The text approaches writing as a process, using a pedagogy that has proven effective. In each chapter, the book addresses the roles of journalists at several levels of abstraction, beginning with their responsibilities to audiences in a democratic society and continuing with ethical decision making in fulfilling those responsibilities. Each chapter ends with reporting and writing exercises, which allows students (1) an opportunity to develop skills for informing audiences and telling compelling stories for print, broadcast, and online news media and (2) to practice and be evaluated on those skills.
Features
• Includes exercises in every chapter, along with a section on ethics and a summary/strategies section, giving students an opportunity to practice the chapter lesson and build on lessons from earlier chapters.
• Takes students through a year in the life of a fictional community, including tightly controlled fact sets in each chapter and a City Directory, allowing instructors to monitor student work for factual accuracy and helping students practice the skills they will need in real-world reporting and writing.
• Presents stories and situations reporters are faced with – accidents and emergencies, computer-assisted reporting, the legal system, using background and not-for-attribution sources, and more–to help students practice pulling together complex elements in an ongoing story.
• Addresses current issues in journalism including media convergence, writing for multiple platforms, and newsroom ethics, helping students understand the issues that are part of journalistic decision making and the shared and differing needs of audiences in print, broadcasting, and online media.
• Focuses on the basics: the journalist’s role in a democratic society, defining news, weighing information, using their tools well, separating facts and allegations, proper sourcing, writing leads, choosing quotes and attributing properly–all of which provide students with a solid foundation of skills as they begin their careers.
• Includes a grammar, spelling, punctuation, and syntax “boot camp,” ensuring that a student’s basic writing skills are in good shape.

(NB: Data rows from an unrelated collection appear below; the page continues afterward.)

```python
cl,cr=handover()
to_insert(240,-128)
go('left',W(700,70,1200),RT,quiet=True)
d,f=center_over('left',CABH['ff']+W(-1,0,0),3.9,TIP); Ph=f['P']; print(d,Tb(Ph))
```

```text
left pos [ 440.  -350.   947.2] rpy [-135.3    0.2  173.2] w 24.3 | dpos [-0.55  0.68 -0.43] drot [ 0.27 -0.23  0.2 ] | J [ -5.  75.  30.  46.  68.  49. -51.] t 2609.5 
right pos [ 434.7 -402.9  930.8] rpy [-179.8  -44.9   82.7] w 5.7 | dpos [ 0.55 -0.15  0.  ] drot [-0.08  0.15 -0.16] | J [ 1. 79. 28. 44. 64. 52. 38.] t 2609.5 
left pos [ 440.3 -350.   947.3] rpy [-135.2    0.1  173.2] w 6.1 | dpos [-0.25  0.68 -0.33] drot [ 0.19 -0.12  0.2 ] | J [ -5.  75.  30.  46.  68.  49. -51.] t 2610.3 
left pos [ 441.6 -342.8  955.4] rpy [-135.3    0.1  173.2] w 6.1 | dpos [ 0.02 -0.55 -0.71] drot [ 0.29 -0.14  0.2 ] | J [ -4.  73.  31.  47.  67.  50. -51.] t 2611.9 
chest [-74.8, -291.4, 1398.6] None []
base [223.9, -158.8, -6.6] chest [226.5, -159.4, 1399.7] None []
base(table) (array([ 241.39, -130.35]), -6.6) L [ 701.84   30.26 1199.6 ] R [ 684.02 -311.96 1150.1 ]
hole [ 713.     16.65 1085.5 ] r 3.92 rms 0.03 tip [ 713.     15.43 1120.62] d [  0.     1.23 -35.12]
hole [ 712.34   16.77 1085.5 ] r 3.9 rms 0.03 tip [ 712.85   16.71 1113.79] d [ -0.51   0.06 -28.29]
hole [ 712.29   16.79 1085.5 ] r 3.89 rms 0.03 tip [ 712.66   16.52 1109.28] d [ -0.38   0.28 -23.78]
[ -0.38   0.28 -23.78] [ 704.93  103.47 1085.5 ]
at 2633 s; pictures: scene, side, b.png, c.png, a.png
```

Praise for The Process of Writing News
The author has a keen recollection of what it’s like to learn the news writing and reporting process. Step-by-step, using real-life illustrations, the author gives students a lucid view not only of the big picture but also of all the smaller elements that comprise it. My prediction is that students who read and adapt the lessons in this book will be able to move from the classroom into the journalistic workplace with skill and confidence.